Key Terms in this Chapter

Demand Planning: Demand Planning is a function in any supply chain organization wherein forecasts or expected sales patterns are created based on historical sales, trends, seasonality for a particular product or a category of products.

Capacity: The work that can be done over a specified period of time. It can be calculated at the Work Center, Work Area or Plant Level. It is usually stated in hours. Capacity = (number of machines) X (utilization) X (efficiency) per time period.

Inventory Turns (Inventory Turnover): The number of times that your inventory cycles or turns over per year.

ABC Classification: A method of classifying inventory into groups. A typical method is to multiply the Unit Price by the annual Expected Volume.

Statistical model: A statistical model embodies a set of assumptions concerning the generation of the observed data, and similar data from a larger population. A model represents, often in considerably idealized form, the data-generating process.

Safety Stock: The stock held any location in the supply chain network that is in excess of what the company expects to sell or ship. The purpose of Safety Stock is to act as buffer inventory to account for unexpected customer orders, longer than expected manufacturing or transportation time.

Statistical: The likelihood that a result or relationship is caused by something other than mere random chance.

Supply Chain Network: The network created amongst different companies producing, handling and/or distributing a specific product. Specifically, the supply chain encompasses the steps it takes to get a good or service from the supplier to the customer.

POS (Point of Sale Data): Data that shows the actual units sold. Usually tracked by bar code scanning.

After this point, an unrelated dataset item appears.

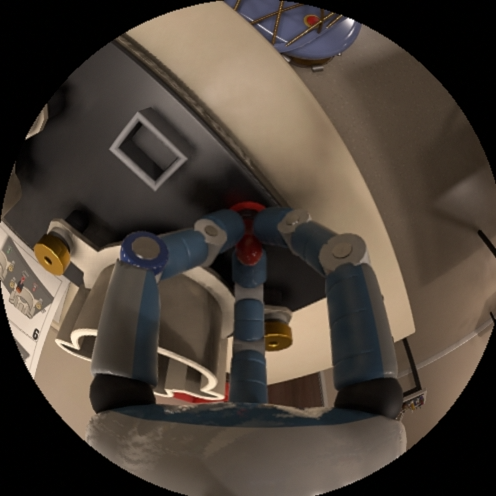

Supply Variability: Variability in expected supply at a location from the source due to variation in lead times, transportation, logistics, supply or information sharing issues.

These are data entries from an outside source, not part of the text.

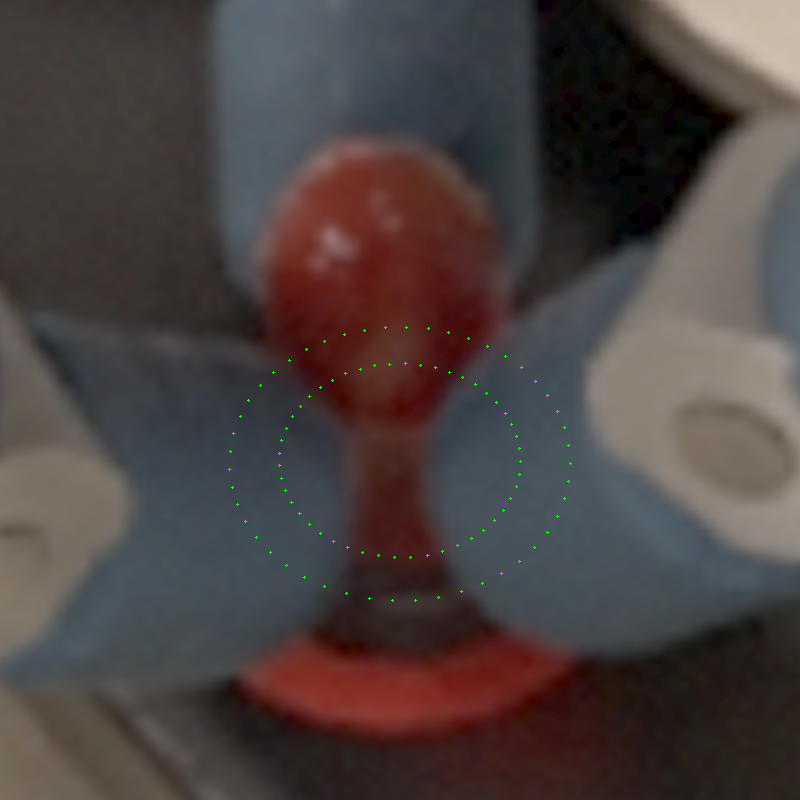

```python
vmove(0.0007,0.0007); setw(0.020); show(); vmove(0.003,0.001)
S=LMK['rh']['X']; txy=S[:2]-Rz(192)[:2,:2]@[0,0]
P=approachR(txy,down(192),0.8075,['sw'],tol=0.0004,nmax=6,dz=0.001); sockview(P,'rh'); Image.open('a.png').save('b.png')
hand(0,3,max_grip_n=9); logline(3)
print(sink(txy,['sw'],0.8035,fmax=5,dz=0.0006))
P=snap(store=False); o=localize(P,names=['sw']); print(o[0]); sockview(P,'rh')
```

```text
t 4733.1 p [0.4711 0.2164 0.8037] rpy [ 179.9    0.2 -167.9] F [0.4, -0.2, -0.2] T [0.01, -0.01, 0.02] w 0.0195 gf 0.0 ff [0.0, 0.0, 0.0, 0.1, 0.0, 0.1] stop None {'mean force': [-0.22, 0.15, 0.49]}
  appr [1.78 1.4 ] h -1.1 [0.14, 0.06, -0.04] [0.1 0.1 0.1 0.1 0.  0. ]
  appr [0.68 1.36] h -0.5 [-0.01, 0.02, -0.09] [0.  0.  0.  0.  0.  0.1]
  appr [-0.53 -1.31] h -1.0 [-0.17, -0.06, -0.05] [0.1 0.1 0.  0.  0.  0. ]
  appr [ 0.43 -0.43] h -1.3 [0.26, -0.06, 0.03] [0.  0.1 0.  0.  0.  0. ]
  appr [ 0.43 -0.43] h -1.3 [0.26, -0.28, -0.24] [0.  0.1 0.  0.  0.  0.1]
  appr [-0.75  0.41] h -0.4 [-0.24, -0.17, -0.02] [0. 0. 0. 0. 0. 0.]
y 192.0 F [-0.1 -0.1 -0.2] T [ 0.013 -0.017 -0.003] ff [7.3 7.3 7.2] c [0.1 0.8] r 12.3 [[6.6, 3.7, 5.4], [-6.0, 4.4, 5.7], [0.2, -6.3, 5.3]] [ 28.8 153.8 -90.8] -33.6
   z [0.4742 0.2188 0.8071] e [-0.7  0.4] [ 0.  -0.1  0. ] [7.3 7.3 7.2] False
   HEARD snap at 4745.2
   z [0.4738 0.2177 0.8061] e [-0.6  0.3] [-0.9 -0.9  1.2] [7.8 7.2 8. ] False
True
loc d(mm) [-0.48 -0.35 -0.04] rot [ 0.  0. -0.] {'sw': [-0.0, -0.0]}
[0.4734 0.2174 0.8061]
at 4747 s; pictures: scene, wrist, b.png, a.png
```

Stock Outs: A stock out, or out-of-stock (OOS) event is an event that causes inventory to be exhausted. While out-of-stocks can occur along the entire supply chain, the most visible kind are retail out-of-stocks in the fast moving consumer goods industry (e.g., sweets, diapers, fruits).

Empirical: It is derived based on what is experienced or seen rather than on theory.

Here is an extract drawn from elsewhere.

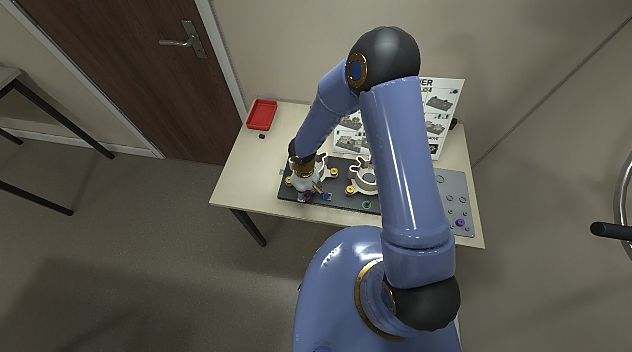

Logistics: It deals with managing and controlling the flow of goods from the source of the production to the marketplace.

Variability: Variability is basically the difference between what we expect from something and what actually happens. It is the statistical distribution of outcomes one can expect from a process.

Lead Time: The time between the need for goods and the receipt of the goods. This time can be made up of order preparation time, manufacturing time, transportation time, receiving time and quality check time.

Standard Deviation: A quantity expressing by how much the members of a group differ from the mean value for the group.

Forecast Error: A comparison between actual demand and forecasted demand. It is usually stated as a percentage.

Customer Service Levels: Certain goals are defined and the service level gives the percentage to which those goals should be achieved.

Demand Variability: How variable is your demand or actual sales from expected behavior or trend.

Supply Chain Planning: Supply chain planning (SCP) is the forward-looking process of coordinating assets to optimize the delivery of goods, services and information from supplier to customer, balancing supply and demand.

Forecast: An estimation of the future demand for a product. It is usually stated as a quantity (or value) over a specific time period. There are a number of inputs into a forecast, such as: historical data, market trends, marketing data and sales force feedback.